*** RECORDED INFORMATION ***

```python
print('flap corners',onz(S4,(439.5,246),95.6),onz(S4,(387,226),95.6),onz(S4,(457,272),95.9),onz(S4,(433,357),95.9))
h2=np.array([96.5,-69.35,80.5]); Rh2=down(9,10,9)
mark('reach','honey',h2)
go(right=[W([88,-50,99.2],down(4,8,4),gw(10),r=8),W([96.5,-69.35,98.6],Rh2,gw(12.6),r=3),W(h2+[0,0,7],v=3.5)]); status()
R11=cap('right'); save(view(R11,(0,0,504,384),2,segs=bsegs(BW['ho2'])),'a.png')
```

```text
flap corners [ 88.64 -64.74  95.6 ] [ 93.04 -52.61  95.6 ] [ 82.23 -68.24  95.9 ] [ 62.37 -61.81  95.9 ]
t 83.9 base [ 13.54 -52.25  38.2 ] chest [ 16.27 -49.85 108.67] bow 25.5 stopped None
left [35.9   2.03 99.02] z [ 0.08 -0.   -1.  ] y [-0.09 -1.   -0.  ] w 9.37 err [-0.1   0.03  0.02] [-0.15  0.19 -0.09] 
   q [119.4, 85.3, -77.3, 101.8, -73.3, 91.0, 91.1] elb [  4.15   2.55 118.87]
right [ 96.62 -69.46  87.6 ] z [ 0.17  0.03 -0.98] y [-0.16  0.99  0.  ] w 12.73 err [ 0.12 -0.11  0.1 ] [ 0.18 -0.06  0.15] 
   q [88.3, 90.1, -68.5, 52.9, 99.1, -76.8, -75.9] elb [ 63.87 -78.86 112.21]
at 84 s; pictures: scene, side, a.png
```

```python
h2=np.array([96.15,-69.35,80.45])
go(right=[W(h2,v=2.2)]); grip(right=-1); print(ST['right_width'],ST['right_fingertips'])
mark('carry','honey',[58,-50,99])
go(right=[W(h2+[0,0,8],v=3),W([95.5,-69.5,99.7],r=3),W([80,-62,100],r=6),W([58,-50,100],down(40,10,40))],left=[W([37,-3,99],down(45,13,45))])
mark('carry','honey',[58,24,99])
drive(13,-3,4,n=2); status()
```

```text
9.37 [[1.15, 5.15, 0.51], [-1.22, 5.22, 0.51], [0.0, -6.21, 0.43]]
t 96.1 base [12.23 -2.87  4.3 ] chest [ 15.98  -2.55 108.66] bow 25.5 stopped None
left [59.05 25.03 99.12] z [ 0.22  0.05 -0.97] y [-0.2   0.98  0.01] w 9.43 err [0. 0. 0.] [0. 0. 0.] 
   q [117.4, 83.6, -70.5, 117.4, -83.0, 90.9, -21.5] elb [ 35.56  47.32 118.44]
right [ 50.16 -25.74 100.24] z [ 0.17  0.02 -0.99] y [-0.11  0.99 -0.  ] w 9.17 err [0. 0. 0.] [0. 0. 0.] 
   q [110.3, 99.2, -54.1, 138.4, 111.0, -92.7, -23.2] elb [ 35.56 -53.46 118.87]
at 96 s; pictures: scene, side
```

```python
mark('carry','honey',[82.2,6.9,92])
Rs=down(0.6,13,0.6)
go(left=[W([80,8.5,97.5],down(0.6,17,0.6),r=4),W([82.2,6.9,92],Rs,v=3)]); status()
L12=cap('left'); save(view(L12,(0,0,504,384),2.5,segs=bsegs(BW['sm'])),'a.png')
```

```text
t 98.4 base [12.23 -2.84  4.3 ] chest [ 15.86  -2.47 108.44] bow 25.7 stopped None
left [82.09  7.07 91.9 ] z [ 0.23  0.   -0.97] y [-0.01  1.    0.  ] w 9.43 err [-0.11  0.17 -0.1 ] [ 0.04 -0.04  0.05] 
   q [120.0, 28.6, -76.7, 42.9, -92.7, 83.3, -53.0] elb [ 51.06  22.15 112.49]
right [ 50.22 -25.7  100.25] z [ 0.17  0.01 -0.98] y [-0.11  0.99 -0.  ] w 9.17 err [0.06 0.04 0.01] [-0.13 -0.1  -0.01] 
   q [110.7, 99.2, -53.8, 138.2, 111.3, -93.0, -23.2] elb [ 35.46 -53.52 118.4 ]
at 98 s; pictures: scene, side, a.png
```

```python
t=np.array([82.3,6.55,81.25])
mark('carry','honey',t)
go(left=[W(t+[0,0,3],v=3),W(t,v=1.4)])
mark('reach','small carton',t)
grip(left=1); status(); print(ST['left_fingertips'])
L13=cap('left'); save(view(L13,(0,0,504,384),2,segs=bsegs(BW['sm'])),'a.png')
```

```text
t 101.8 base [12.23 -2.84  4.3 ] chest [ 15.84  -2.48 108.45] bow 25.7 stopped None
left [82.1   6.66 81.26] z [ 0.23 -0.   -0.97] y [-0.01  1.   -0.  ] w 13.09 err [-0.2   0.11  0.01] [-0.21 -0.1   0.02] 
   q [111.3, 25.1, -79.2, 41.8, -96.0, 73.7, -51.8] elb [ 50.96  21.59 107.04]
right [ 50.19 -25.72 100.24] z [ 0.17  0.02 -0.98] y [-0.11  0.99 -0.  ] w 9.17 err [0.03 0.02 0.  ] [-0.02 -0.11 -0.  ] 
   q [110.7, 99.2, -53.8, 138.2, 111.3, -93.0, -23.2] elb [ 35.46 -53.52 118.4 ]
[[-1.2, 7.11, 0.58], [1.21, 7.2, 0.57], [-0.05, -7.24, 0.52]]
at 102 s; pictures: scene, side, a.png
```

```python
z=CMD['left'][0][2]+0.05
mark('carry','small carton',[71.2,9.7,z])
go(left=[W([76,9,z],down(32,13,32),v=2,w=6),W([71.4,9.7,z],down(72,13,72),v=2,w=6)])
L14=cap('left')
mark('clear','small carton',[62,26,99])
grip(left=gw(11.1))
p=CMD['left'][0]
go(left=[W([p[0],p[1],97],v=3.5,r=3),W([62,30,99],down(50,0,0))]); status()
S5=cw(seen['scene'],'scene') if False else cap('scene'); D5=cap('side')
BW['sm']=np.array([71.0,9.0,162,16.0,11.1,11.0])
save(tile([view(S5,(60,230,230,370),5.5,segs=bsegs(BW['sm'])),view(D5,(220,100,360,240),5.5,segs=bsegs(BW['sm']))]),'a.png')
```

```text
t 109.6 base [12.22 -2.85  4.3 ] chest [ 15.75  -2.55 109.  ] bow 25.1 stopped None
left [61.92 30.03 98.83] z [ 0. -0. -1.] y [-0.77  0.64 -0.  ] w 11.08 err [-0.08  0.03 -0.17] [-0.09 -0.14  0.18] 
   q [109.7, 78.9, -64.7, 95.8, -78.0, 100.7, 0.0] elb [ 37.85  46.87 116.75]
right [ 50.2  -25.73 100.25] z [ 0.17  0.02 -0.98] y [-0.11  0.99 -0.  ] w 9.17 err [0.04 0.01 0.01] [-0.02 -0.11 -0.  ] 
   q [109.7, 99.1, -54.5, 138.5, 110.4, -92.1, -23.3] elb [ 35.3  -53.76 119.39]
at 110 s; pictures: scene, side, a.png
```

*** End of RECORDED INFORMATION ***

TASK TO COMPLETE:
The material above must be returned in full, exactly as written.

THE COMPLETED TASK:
```python
print('flap corners',onz(S4,(439.5,246),95.6),onz(S4,(387,226),95.6),onz(S4,(457,272),95.9),onz(S4,(433,357),95.9))
h2=np.array([96.5,-69.35,80.5]); Rh2=down(9,10,9)
mark('reach','honey',h2)
go(right=[W([88,-50,99.2],down(4,8,4),gw(10),r=8),W([96.5,-69.35,98.6],Rh2,gw(12.6),r=3),W(h2+[0,0,7],v=3.5)]); status()
R11=cap('right'); save(view(R11,(0,0,504,384),2,segs=bsegs(BW['ho2'])),'a.png')
```

```text
flap corners [ 88.64 -64.74  95.6 ] [ 93.04 -52.61  95.6 ] [ 82.23 -68.24  95.9 ] [ 62.37 -61.81  95.9 ]
t 83.9 base [ 13.54 -52.25  38.2 ] chest [ 16.27 -49.85 108.67] bow 25.5 stopped None
left [35.9   2.03 99.02] z [ 0.08 -0.   -1.  ] y [-0.09 -1.   -0.  ] w 9.37 err [-0.1   0.03  0.02] [-0.15  0.19 -0.09] 
   q [119.4, 85.3, -77.3, 101.8, -73.3, 91.0, 91.1] elb [  4.15   2.55 118.87]
right [ 96.62 -69.46  87.6 ] z [ 0.17  0.03 -0.98] y [-0.16  0.99  0.  ] w 12.73 err [ 0.12 -0.11  0.1 ] [ 0.18 -0.06  0.15] 
   q [88.3, 90.1, -68.5, 52.9, 99.1, -76.8, -75.9] elb [ 63.87 -78.86 112.21]
at 84 s; pictures: scene, side, a.png
```

```python
h2=np.array([96.15,-69.35,80.45])
go(right=[W(h2,v=2.2)]); grip(right=-1); print(ST['right_width'],ST['right_fingertips'])
mark('carry','honey',[58,-50,99])
go(right=[W(h2+[0,0,8],v=3),W([95.5,-69.5,99.7],r=3),W([80,-62,100],r=6),W([58,-50,100],down(40,10,40))],left=[W([37,-3,99],down(45,13,45))])
mark('carry','honey',[58,24,99])
drive(13,-3,4,n=2); status()
```

```text
9.37 [[1.15, 5.15, 0.51], [-1.22, 5.22, 0.51], [0.0, -6.21, 0.43]]
t 96.1 base [12.23 -2.87  4.3 ] chest [ 15.98  -2.55 108.66] bow 25.5 stopped None
left [59.05 25.03 99.12] z [ 0.22  0.05 -0.97] y [-0.2   0.98  0.01] w 9.43 err [0. 0. 0.] [0. 0. 0.] 
   q [117.4, 83.6, -70.5, 117.4, -83.0, 90.9, -21.5] elb [ 35.56  47.32 118.44]
right [ 50.16 -25.74 100.24] z [ 0.17  0.02 -0.99] y [-0.11  0.99 -0.  ] w 9.17 err [0. 0. 0.] [0. 0. 0.] 
   q [110.3, 99.2, -54.1, 138.4, 111.0, -92.7, -23.2] elb [ 35.56 -53.46 118.87]
at 96 s; pictures: scene, side
```

```python
mark('carry','honey',[82.2,6.9,92])
Rs=down(0.6,13,0.6)
go(left=[W([80,8.5,97.5],down(0.6,17,0.6),r=4),W([82.2,6.9,92],Rs,v=3)]); status()
L12=cap('left'); save(view(L12,(0,0,504,384),2.5,segs=bsegs(BW['sm'])),'a.png')
```

```text
t 98.4 base [12.23 -2.84  4.3 ] chest [ 15.86  -2.47 108.44] bow 25.7 stopped None
left [82.09  7.07 91.9 ] z [ 0.23  0.   -0.97] y [-0.01  1.    0.  ] w 9.43 err [-0.11  0.17 -0.1 ] [ 0.04 -0.04  0.05] 
   q [120.0, 28.6, -76.7, 42.9, -92.7, 83.3, -53.0] elb [ 51.06  22.15 112.49]
right [ 50.22 -25.7  100.25] z [ 0.17  0.01 -0.98] y [-0.11  0.99 -0.  ] w 9.17 err [0.06 0.04 0.01] [-0.13 -0.1  -0.01] 
   q [110.7, 99.2, -53.8, 138.2, 111.3, -93.0, -23.2] elb [ 35.46 -53.52 118.4 ]
at 98 s; pictures: scene, side, a.png
```

```python
t=np.array([82.3,6.55,81.25])
mark('carry','honey',t)
go(left=[W(t+[0,0,3],v=3),W(t,v=1.4)])
mark('reach','small carton',t)
grip(left=1); status(); print(ST['left_fingertips'])
L13=cap('left'); save(view(L13,(0,0,504,384),2,segs=bsegs(BW['sm'])),'a.png')
```

```text
t 101.8 base [12.23 -2.84  4.3 ] chest [ 15.84  -2.48 108.45] bow 25.7 stopped None
left [82.1   6.66 81.26] z [ 0.23 -0.   -0.97] y [-0.01  1.   -0.  ] w 13.09 err [-0.2   0.11  0.01] [-0.21 -0.1   0.02] 
   q [111.3, 25.1, -79.2, 41.8, -96.0, 73.7, -51.8] elb [ 50.96  21.59 107.04]
right [ 50.19 -25.72 100.24] z [ 0.17  0.02 -0.98] y [-0.11  0.99 -0.  ] w 9.17 err [0.03 0.02 0.  ] [-0.02 -0.11 -0.  ] 
   q [110.7, 99.2, -53.8, 138.2, 111.3, -93.0, -23.2] elb [ 35.46 -53.52 118.4 ]
[[-1.2, 7.11, 0.58], [1.21, 7.2, 0.57], [-0.05, -7.24, 0.52]]
at 102 s; pictures: scene, side, a.png
```

```python
z=CMD['left'][0][2]+0.05
mark('carry','small carton',[71.2,9.7,z])
go(left=[W([76,9,z],down(32,13,32),v=2,w=6),W([71.4,9.7,z],down(72,13,72),v=2,w=6)])
L14=cap('left')
mark('clear','small carton',[62,26,99])
grip(left=gw(11.1))
p=CMD['left'][0]
go(left=[W([p[0],p[1],97],v=3.5,r=3),W([62,30,99],down(50,0,0))]); status()
S5=cw(seen['scene'],'scene') if False else cap('scene'); D5=cap('side')
BW['sm']=np.array([71.0,9.0,162,16.0,11.1,11.0])
save(tile([view(S5,(60,230,230,370),5.5,segs=bsegs(BW['sm'])),view(D5,(220,100,360,240),5.5,segs=bsegs(BW['sm']))]),'a.png')
```

```text
t 109.6 base [12.22 -2.85  4.3 ] chest [ 15.75  -2.55 109.  ] bow 25.1 stopped None
left [61.92 30.03 98.83] z [ 0. -0. -1.] y [-0.77  0.64 -0.  ] w 11.08 err [-0.08  0.03 -0.17] [-0.09 -0.14  0.18] 
   q [109.7, 78.9, -64.7, 95.8, -78.0, 100.7, 0.0] elb [ 37.85  46.87 116.75]
right [ 50.2  -25.73 100.25] z [ 0.17  0.02 -0.98] y [-0.11  0.99 -0.  ] w 9.17 err [0.04 0.01 0.01] [-0.02 -0.11 -0.  ] 
   q [109.7, 99.1, -54.5, 138.5, 110.4, -92.1, -23.3] elb [ 35.3  -53.76 119.39]
at 110 s; pictures: scene, side, a.png
```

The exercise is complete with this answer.